Netanyahu and Gantz in tight race as nation votes
Prime Minister Benjamin Netanyahu and his challenger in Tuesday’s election, Blue and White leader Benny Gantz, both spent Monday urging their supporters to cast ballots in the race that is expected to be one of the closest in the country’s history.
Exit polls will be broadcast when polls close at 10 p.m., which will give an indication of the results. But unofficial results will only be available on Wednesday, and official results only on September 25.
Unlike in the April election, President Reuven Rivlin is expected to begin consultations with the factions that cross the threshold only when the results are official. He is expected to limit whoever he tasks with forming a government to four weeks, without the 14-day extension traditionally granted.
Sources in Likud said Monday that if the Likud and its political allies in Yamina, Shas and United Torah Judaism fail to obtain a 61-seat majority on Tuesday, efforts would begin immediately to unseat the prime minister as head of the party. The sources said those efforts would intensify if Rivlin tasks Gantz with forming a coalition government.
Netanyahu said in interviews on Monday that Likud and its allies did not have 61 seats in the latest private polls taken for his party. He said that majority would not be obtained unless turnout was higher than in April in traditional Likud strongholds.
Both Netanyahu and Gantz visited the Western Wall and reached out to voters on social media on Monday. Likud petitioned the Central Elections Committee and blocked Gantz from holding a rally with media at his childhood home of Kfar Ahim in the northern Negev.
Gantz warned against the potential for violence in polling stations, and called on Netanyahu to accept the results if he is defeated. In an interview with the Knesset Channel, Gantz promised to learn from what he admitted was a mistake in the April election and not declare victory after the exit polls, even if they are positive.
Gantz announced on Monday that if he forms the government, former IDF chief of staff MK Gabi Ashkenazi will be defense minister.

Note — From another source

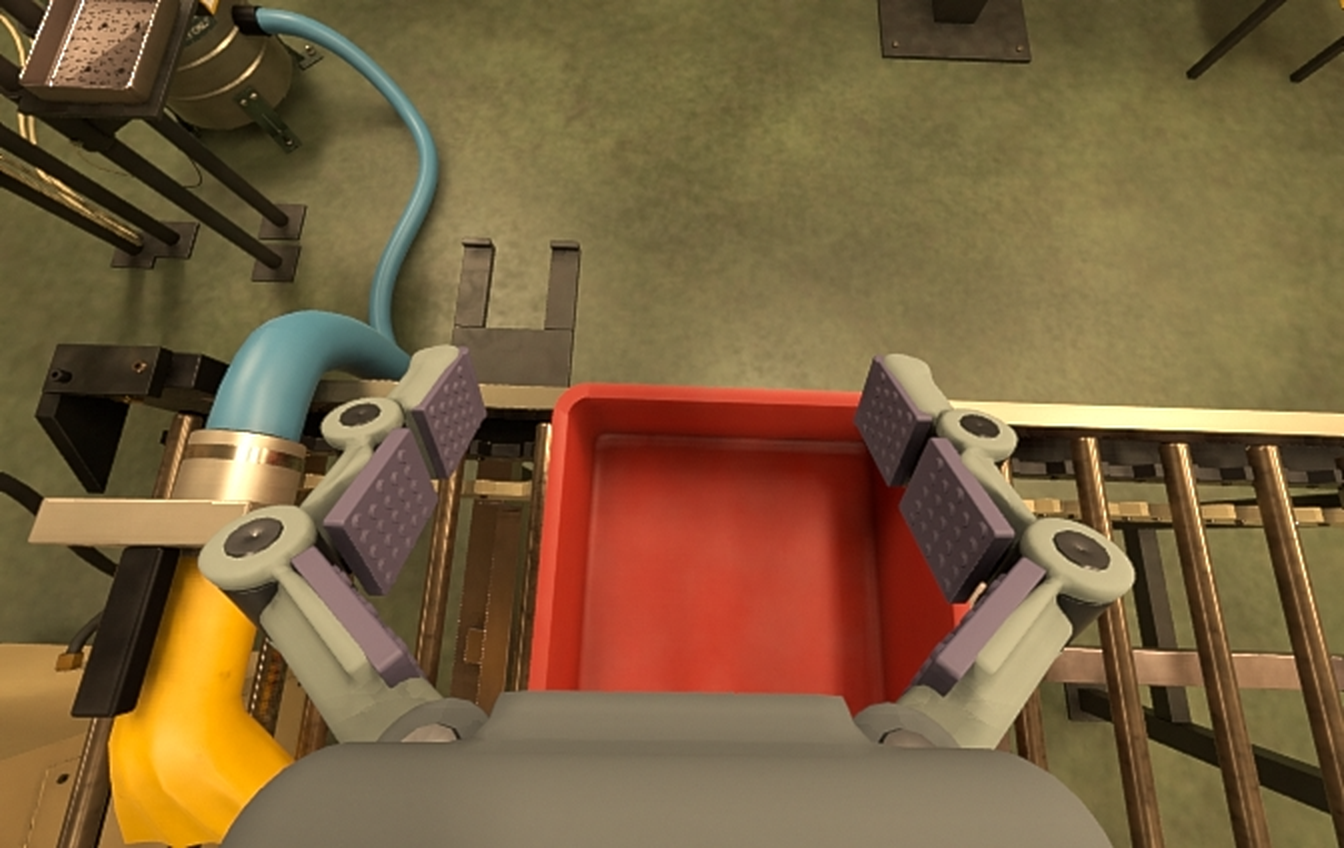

“There are two domains which are of significant importance in the State or Israel: security and education,” Gantz said. “With that, I have decided to appoint Gabi Ashkenazi, a former IDF Chief of Staff and Golani soldier who rehabilitated the IDF following the Lebanon War, for the position of defense minister. Gabi knows how to restore deterrence and a sense of security to Israeli citizens in the South, in the Gaza envelope, in the North and throughout the country.”
Gantz said another former IDF chief of staff, MK Moshe Ya’alon, who served as defense minister under prime minister Benjamin Netanyahu, would become education minister.
“Former chief of staff and defense minister Moshe Ya’alon, a man of unimpeachable moral character and someone who knows how to bring together the factions of Israeli society, I appoint to the position of education minister to repair the rifts in Israeli society,” Gantz said. “Now you just have to decide – an extreme, immunity government or a secular, unity government.”
The foreign minister post has been reserved for Blue and White co-leader Yair Lapid, while the most senior woman in Blue and White, MK Miki Haimovich, would be environmental protection minister. MK Meir Cohen would be Knesset Speaker.
“Who would you prefer to face Hamas, former IDF chief of staff Gabi Ashkenazi or the man who gives [Hamas] suitcases full of dollars?” Lapid tweeted, in a reference to Netanyahu. “Who would you prefer as education minister: [Yamina candidate Bezalel] Smotrich and his racism, or an honest man of values like Bogie Ya’alon?”
Netanyahu mocked the announcement, saying that if Gantz has already started allocating portfolios, “What positions did he promise [Joint List leaders] Ayman Odeh and Ahmad Tibi?”